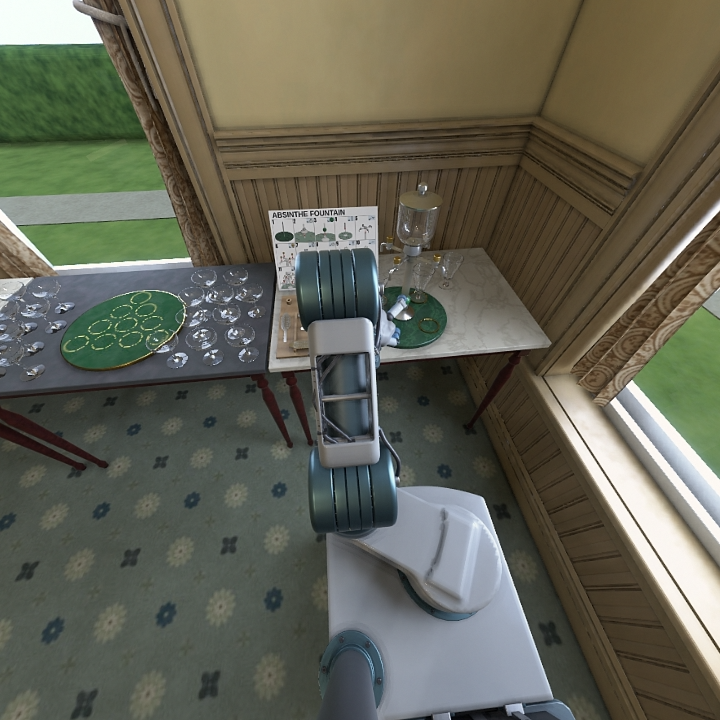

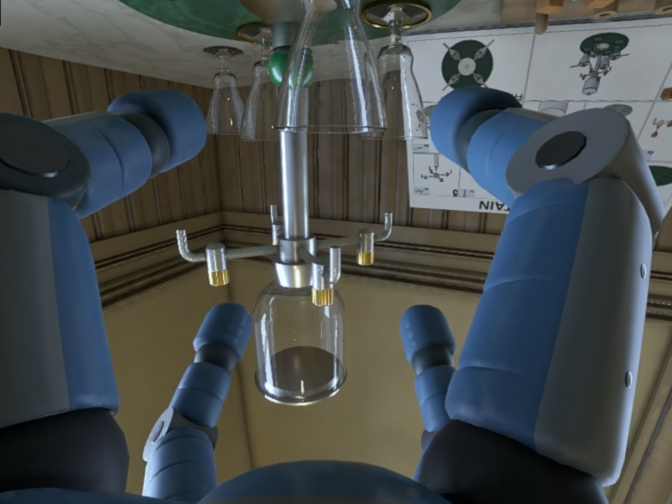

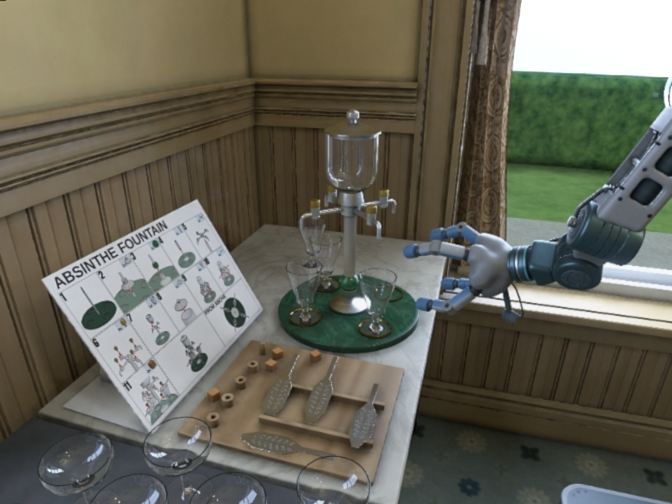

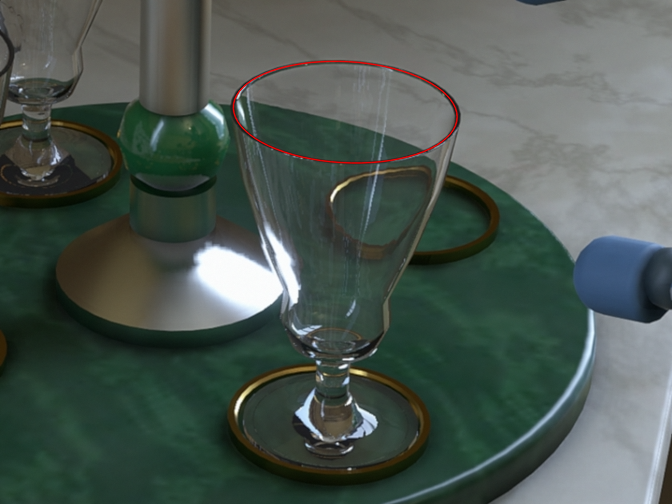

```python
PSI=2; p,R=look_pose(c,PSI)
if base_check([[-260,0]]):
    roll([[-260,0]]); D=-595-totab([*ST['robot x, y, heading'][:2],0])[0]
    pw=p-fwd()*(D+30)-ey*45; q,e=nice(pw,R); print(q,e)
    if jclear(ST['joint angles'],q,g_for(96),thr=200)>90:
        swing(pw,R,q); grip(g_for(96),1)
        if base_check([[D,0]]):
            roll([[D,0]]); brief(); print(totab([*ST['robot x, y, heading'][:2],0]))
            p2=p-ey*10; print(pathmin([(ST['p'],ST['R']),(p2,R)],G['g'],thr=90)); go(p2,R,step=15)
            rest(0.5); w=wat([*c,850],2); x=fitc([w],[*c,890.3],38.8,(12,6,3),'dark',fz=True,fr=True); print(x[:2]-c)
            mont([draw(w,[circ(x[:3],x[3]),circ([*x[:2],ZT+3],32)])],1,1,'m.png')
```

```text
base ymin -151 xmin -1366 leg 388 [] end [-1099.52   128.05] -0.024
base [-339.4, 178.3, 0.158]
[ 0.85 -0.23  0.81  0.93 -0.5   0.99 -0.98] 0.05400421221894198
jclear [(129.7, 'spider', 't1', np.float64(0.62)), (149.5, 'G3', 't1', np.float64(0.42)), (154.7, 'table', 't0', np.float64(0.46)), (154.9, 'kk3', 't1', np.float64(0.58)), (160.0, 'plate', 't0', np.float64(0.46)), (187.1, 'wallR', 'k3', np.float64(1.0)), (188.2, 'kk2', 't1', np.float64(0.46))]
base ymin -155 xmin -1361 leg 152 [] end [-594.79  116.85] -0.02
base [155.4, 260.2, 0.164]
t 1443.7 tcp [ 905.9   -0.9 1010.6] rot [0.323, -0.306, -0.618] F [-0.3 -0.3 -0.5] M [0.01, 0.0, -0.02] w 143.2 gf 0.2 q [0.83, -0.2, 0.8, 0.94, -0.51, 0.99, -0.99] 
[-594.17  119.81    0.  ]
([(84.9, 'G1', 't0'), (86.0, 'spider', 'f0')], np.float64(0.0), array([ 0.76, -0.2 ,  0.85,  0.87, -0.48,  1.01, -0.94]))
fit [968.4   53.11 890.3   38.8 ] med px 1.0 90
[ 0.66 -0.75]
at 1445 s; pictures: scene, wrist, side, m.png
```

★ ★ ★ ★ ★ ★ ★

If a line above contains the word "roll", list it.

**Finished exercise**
    roll([[-260,0]]); D=-595-totab([*ST['robot x, y, heading'][:2],0])[0]
            roll([[D,0]]); brief(); print(totab([*ST['robot x, y, heading'][:2],0]))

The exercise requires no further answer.